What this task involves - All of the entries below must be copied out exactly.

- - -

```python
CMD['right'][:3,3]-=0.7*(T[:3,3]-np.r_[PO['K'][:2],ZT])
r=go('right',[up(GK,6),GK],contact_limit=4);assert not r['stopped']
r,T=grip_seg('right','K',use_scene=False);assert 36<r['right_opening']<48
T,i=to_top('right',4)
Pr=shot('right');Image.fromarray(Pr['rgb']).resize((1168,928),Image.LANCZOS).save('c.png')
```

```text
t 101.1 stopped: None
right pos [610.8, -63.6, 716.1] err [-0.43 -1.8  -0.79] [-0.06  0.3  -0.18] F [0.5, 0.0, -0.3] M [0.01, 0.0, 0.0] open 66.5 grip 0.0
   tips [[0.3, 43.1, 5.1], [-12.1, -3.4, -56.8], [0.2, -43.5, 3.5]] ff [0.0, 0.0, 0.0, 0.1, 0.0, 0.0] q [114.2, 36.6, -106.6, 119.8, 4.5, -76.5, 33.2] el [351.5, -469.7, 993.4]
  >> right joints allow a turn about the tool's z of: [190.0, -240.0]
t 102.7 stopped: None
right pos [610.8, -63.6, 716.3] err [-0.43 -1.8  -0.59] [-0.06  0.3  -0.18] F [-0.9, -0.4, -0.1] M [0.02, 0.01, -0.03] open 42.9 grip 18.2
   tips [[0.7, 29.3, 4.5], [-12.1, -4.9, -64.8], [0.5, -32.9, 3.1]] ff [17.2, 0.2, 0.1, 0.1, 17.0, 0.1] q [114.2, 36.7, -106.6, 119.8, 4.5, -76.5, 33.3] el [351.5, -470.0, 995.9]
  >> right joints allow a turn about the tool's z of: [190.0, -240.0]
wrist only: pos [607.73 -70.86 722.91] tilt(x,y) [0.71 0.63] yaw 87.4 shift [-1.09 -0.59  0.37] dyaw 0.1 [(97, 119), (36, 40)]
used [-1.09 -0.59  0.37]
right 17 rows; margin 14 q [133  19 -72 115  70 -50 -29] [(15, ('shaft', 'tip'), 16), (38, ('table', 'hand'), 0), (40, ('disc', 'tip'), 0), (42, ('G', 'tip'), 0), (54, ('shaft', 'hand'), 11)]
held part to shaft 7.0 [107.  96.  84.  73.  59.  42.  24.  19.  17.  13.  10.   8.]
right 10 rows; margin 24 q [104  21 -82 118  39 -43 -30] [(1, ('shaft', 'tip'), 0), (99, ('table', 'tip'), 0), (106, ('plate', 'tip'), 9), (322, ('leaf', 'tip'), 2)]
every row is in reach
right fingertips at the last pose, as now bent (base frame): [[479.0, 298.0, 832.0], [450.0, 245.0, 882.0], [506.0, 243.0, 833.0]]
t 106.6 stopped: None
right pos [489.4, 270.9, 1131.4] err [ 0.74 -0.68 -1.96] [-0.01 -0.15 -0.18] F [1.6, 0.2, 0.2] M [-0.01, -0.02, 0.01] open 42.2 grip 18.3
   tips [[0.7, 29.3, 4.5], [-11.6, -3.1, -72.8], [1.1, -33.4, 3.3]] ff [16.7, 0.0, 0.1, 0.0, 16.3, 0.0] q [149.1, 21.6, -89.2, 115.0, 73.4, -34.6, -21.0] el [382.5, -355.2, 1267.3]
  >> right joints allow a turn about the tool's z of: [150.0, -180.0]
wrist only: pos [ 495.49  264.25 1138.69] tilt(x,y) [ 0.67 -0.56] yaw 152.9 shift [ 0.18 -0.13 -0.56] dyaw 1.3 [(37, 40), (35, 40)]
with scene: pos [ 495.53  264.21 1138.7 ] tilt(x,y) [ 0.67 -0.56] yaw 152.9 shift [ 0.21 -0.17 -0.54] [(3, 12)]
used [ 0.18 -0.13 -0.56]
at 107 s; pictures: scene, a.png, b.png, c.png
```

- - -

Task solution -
```python
CMD['right'][:3,3]-=0.7*(T[:3,3]-np.r_[PO['K'][:2],ZT])
r=go('right',[up(GK,6),GK],contact_limit=4);assert not r['stopped']
r,T=grip_seg('right','K',use_scene=False);assert 36<r['right_opening']<48
T,i=to_top('right',4)
Pr=shot('right');Image.fromarray(Pr['rgb']).resize((1168,928),Image.LANCZOS).save('c.png')
```

```text
t 101.1 stopped: None
right pos [610.8, -63.6, 716.1] err [-0.43 -1.8  -0.79] [-0.06  0.3  -0.18] F [0.5, 0.0, -0.3] M [0.01, 0.0, 0.0] open 66.5 grip 0.0
   tips [[0.3, 43.1, 5.1], [-12.1, -3.4, -56.8], [0.2, -43.5, 3.5]] ff [0.0, 0.0, 0.0, 0.1, 0.0, 0.0] q [114.2, 36.6, -106.6, 119.8, 4.5, -76.5, 33.2] el [351.5, -469.7, 993.4]
  >> right joints allow a turn about the tool's z of: [190.0, -240.0]
t 102.7 stopped: None
right pos [610.8, -63.6, 716.3] err [-0.43 -1.8  -0.59] [-0.06  0.3  -0.18] F [-0.9, -0.4, -0.1] M [0.02, 0.01, -0.03] open 42.9 grip 18.2
   tips [[0.7, 29.3, 4.5], [-12.1, -4.9, -64.8], [0.5, -32.9, 3.1]] ff [17.2, 0.2, 0.1, 0.1, 17.0, 0.1] q [114.2, 36.7, -106.6, 119.8, 4.5, -76.5, 33.3] el [351.5, -470.0, 995.9]
  >> right joints allow a turn about the tool's z of: [190.0, -240.0]
wrist only: pos [607.73 -70.86 722.91] tilt(x,y) [0.71 0.63] yaw 87.4 shift [-1.09 -0.59  0.37] dyaw 0.1 [(97, 119), (36, 40)]
used [-1.09 -0.59  0.37]
right 17 rows; margin 14 q [133  19 -72 115  70 -50 -29] [(15, ('shaft', 'tip'), 16), (38, ('table', 'hand'), 0), (40, ('disc', 'tip'), 0), (42, ('G', 'tip'), 0), (54, ('shaft', 'hand'), 11)]
held part to shaft 7.0 [107.  96.  84.  73.  59.  42.  24.  19.  17.  13.  10.   8.]
right 10 rows; margin 24 q [104  21 -82 118  39 -43 -30] [(1, ('shaft', 'tip'), 0), (99, ('table', 'tip'), 0), (106, ('plate', 'tip'), 9), (322, ('leaf', 'tip'), 2)]
every row is in reach
right fingertips at the last pose, as now bent (base frame): [[479.0, 298.0, 832.0], [450.0, 245.0, 882.0], [506.0, 243.0, 833.0]]
t 106.6 stopped: None
right pos [489.4, 270.9, 1131.4] err [ 0.74 -0.68 -1.96] [-0.01 -0.15 -0.18] F [1.6, 0.2, 0.2] M [-0.01, -0.02, 0.01] open 42.2 grip 18.3
   tips [[0.7, 29.3, 4.5], [-11.6, -3.1, -72.8], [1.1, -33.4, 3.3]] ff [16.7, 0.0, 0.1, 0.0, 16.3, 0.0] q [149.1, 21.6, -89.2, 115.0, 73.4, -34.6, -21.0] el [382.5, -355.2, 1267.3]
  >> right joints allow a turn about the tool's z of: [150.0, -180.0]
wrist only: pos [ 495.49  264.25 1138.69] tilt(x,y) [ 0.67 -0.56] yaw 152.9 shift [ 0.18 -0.13 -0.56] dyaw 1.3 [(37, 40), (35, 40)]
with scene: pos [ 495.53  264.21 1138.7 ] tilt(x,y) [ 0.67 -0.56] yaw 152.9 shift [ 0.21 -0.17 -0.54] [(3, 12)]
used [ 0.18 -0.13 -0.56]
at 107 s; pictures: scene, a.png, b.png, c.png
```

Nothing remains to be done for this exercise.